Kasingye: Collective efforts needed to end HIV, GBV

Former Police boss, AIGP (Rtd) Asan Kasingye has called on Ugandans to desist from all forms of Gender Based Violence to curb the spread of the Human Immunodeficiency Virus (HIV).

Kasingye said Friday last week (2nd November 2022) at Kasenyi landing site in Katabi, Wakiso district during a continuous campaign of 16 Days of Activism that began on the international day for the elimination of violence against women (25th November) and runs up to the 10th of December, the international human rights day.

Kasingye said that Ugandans especially men have to take a lead in this campaign by fulfilling their responsibilities of looking after their wives and children.

The former police chief also chastised people that usually capture footage of violent actions that can even lead to the death of a person than assisting in the stopping of such acts on spot.

“We have seen women and girls dying because of gender-based violence, a lot of problems at homes, families breaking up, and also seeing HIV causing violence in families that is why we came out talking about it in a way of increasing advocacy, education sensitization and mobilization of people to fight against these two social issues,” Kasingye noted.

While at the same event, Kasingye also urged the OC Kasenyi police station to carry out community policing in away of improving on the community relations with police to limit on the society’s gender based violences.
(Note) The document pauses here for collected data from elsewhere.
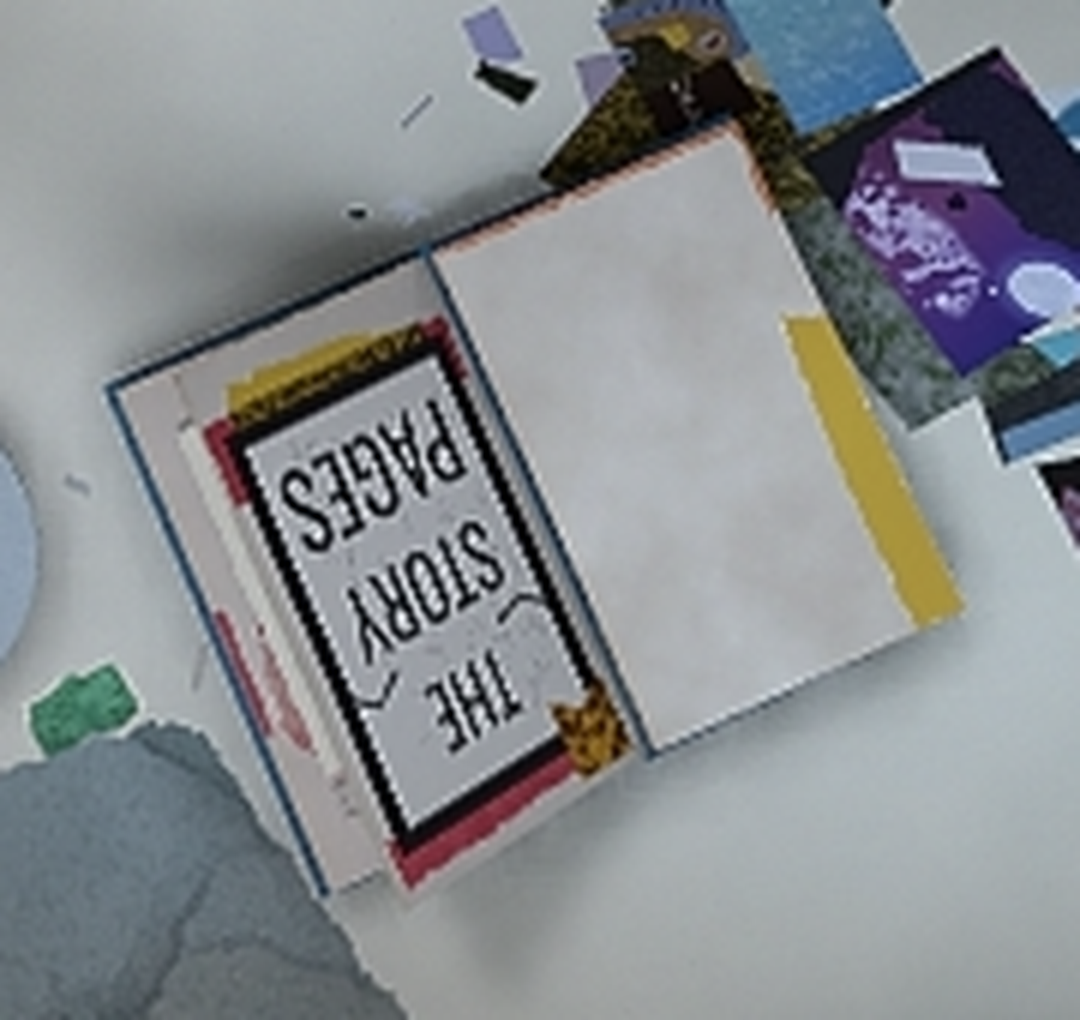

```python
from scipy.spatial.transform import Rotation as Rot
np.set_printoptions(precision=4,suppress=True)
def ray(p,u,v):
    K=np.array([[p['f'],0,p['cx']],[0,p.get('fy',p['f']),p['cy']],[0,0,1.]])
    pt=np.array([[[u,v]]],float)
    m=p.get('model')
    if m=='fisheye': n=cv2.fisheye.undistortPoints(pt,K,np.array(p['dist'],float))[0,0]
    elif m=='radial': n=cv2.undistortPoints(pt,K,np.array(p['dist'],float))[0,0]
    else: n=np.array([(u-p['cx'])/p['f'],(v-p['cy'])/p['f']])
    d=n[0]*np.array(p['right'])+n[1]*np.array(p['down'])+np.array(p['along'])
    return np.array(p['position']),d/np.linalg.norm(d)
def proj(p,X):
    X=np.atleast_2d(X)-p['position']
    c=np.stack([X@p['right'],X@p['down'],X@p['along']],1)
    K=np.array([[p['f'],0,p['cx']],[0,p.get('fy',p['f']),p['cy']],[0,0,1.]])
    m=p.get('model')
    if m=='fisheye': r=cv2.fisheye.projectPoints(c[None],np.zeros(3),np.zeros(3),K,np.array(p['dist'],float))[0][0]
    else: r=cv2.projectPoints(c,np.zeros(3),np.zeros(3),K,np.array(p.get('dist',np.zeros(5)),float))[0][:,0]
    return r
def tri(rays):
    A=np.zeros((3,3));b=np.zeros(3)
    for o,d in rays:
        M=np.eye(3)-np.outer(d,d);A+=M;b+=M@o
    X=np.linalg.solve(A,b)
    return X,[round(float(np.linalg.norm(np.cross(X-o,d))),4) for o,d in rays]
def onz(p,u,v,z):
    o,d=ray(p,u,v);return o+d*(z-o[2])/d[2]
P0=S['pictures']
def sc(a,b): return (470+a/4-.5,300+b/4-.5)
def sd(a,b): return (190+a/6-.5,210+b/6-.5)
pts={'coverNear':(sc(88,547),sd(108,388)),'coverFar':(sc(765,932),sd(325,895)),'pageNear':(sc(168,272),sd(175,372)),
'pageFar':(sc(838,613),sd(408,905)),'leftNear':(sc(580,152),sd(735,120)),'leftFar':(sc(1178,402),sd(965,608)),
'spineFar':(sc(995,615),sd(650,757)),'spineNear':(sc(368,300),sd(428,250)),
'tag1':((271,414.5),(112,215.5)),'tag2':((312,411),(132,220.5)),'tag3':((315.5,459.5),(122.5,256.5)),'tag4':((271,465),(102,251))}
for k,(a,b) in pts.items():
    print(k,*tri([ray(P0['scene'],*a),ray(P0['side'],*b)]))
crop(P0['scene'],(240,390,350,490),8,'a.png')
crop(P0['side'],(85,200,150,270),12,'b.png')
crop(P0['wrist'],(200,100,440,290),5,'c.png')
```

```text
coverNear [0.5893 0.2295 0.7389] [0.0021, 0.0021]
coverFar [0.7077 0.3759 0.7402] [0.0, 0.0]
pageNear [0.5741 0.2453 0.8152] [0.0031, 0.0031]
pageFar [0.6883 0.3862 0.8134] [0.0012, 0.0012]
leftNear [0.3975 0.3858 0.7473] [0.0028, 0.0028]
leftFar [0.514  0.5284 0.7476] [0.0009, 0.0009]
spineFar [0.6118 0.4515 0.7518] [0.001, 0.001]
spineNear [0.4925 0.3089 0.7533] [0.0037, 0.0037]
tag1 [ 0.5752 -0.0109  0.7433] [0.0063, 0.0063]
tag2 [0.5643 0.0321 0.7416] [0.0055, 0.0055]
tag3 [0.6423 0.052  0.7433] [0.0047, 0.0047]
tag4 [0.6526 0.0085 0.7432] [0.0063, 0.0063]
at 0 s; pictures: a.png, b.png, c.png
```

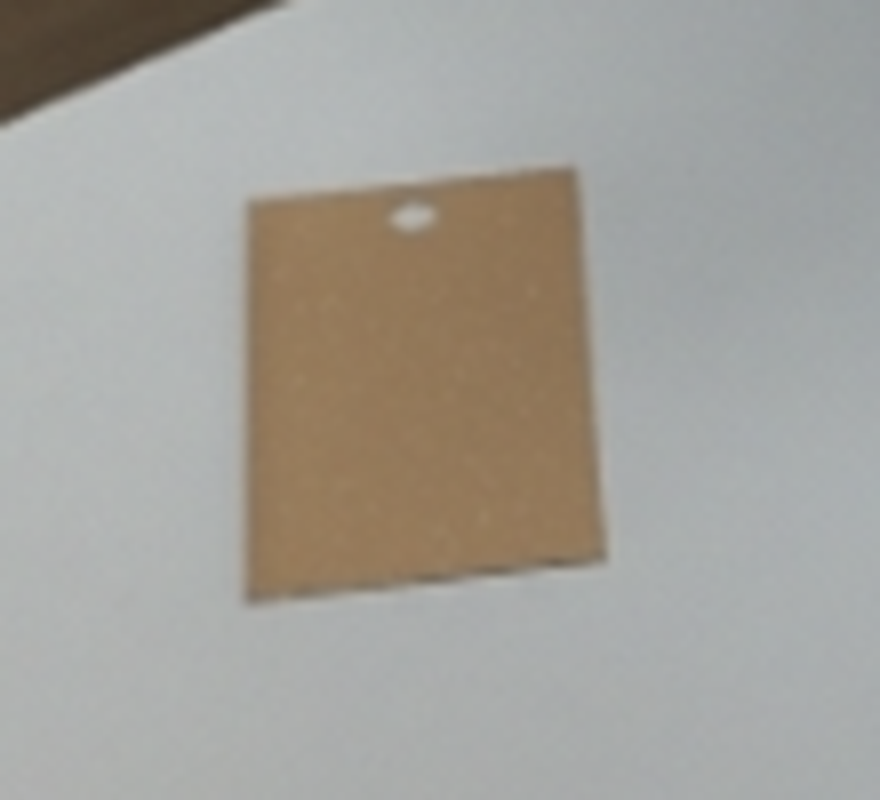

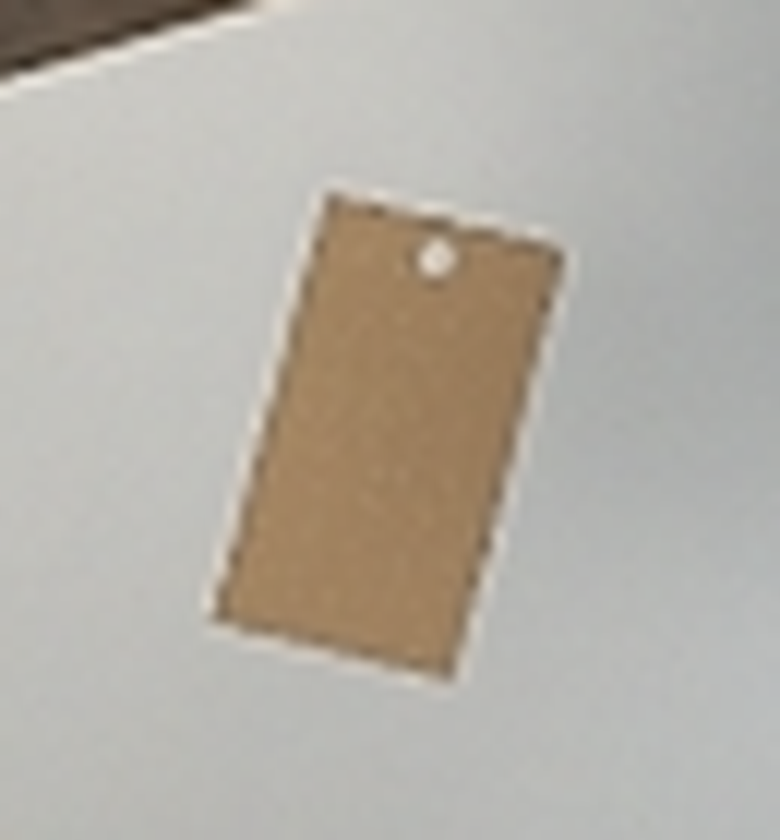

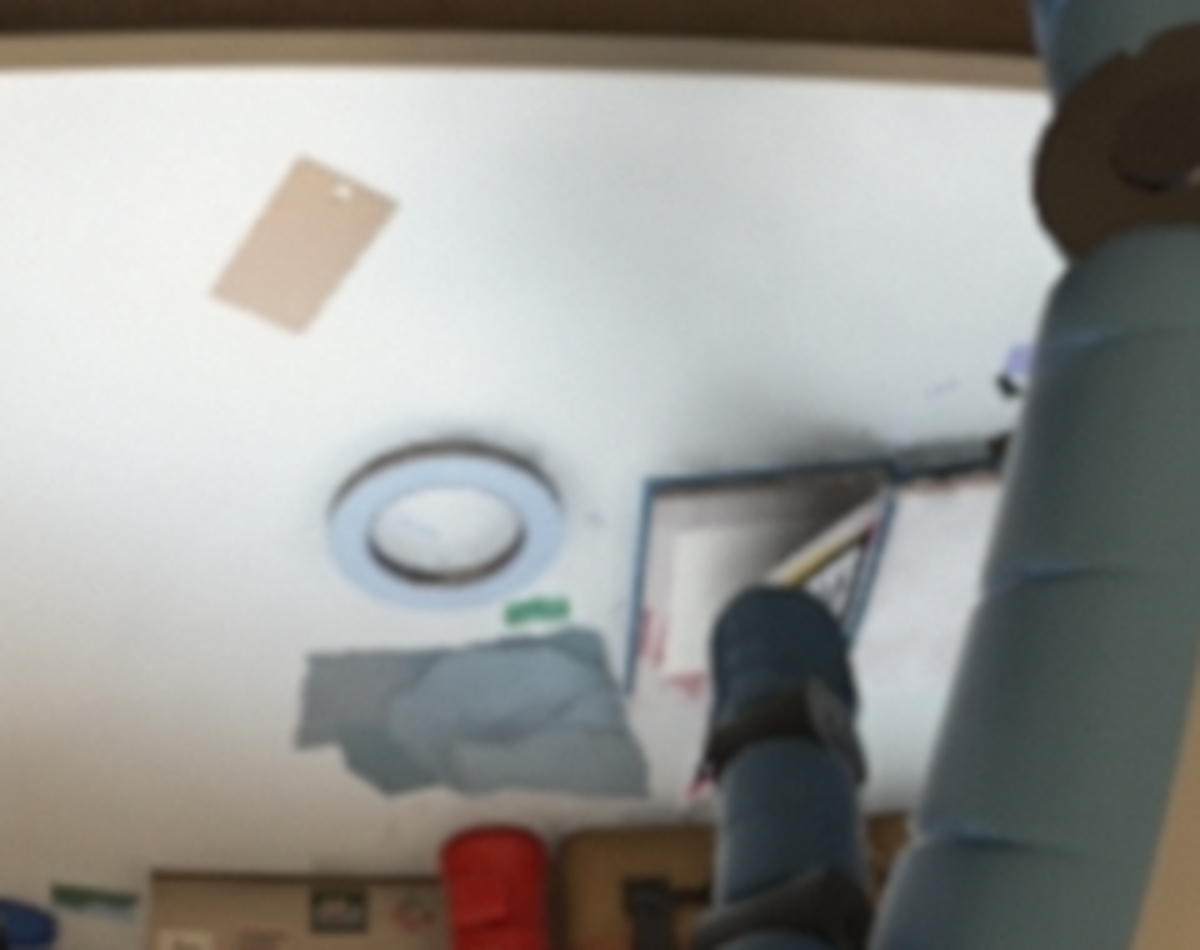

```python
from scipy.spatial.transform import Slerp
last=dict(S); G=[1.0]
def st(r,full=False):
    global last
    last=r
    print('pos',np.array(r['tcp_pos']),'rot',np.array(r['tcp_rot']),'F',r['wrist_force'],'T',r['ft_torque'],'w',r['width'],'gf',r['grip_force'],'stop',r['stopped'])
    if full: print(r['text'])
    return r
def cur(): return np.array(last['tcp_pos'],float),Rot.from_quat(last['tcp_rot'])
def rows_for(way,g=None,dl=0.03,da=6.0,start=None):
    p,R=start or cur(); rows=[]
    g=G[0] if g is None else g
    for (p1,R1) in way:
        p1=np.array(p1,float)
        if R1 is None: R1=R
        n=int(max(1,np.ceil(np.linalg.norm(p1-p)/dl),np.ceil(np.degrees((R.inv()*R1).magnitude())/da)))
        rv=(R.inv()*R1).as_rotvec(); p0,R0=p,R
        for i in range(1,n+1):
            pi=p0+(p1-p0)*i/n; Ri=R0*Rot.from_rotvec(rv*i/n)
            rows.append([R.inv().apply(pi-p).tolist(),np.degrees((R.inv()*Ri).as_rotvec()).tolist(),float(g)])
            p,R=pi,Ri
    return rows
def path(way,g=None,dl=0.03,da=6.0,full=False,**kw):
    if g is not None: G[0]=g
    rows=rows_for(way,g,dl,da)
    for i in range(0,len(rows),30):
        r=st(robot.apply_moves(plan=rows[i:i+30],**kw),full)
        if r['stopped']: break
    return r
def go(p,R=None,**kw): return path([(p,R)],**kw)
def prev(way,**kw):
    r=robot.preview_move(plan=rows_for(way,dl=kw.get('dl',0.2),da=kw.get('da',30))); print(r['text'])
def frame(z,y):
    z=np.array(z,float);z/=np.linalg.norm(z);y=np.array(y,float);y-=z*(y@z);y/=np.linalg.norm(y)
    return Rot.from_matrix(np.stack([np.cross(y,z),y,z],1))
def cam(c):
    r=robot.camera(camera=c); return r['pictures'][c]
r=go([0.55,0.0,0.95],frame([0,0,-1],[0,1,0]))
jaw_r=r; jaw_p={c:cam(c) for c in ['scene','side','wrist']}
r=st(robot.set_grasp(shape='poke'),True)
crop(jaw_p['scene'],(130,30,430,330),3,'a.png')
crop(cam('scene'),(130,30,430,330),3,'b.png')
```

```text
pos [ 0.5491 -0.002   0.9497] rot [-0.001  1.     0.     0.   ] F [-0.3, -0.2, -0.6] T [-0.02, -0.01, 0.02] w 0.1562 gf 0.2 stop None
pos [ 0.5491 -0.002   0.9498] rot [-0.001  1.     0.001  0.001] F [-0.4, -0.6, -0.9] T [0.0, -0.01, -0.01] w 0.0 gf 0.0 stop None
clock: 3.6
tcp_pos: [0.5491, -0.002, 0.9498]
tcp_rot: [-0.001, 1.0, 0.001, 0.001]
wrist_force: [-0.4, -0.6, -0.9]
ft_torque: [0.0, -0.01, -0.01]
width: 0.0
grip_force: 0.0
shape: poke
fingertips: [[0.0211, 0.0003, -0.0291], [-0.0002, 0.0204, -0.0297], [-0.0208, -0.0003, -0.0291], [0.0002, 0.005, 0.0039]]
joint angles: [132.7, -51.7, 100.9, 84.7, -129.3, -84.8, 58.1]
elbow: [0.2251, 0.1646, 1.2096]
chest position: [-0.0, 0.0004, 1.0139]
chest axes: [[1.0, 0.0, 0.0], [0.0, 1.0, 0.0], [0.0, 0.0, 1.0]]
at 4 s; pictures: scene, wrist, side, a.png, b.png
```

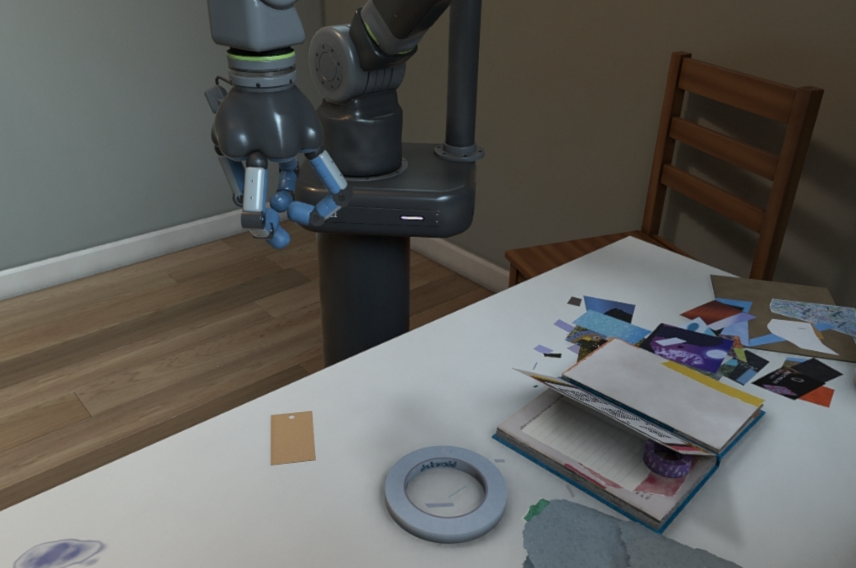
Kalema Ronald the Katabi town council chairperson criticized men who inflict violence on women and children sexually and infect them with HIV.

He also urged Ugandans to not feel ashamed to seek help and that they can contact authorities to seek confidential assistance and protection any time they feel at risk of or experience any type of violence indoors or outdoors.

The Katabi town council boss concluded by appealing to the nation to have a love of the next generation by controlling gender based violence and continue taking note of HIV so that it’s kicked out of Uganda by 2030.

A study on the concurrence of HIV, gender-based violence, and substance use among youth in Kampala found the overall prevalence of sexual and gender violence (SGV) to be 31.7% and youth who practiced commercial sex work was 36%, while those who witnessed parental abuse were 61%.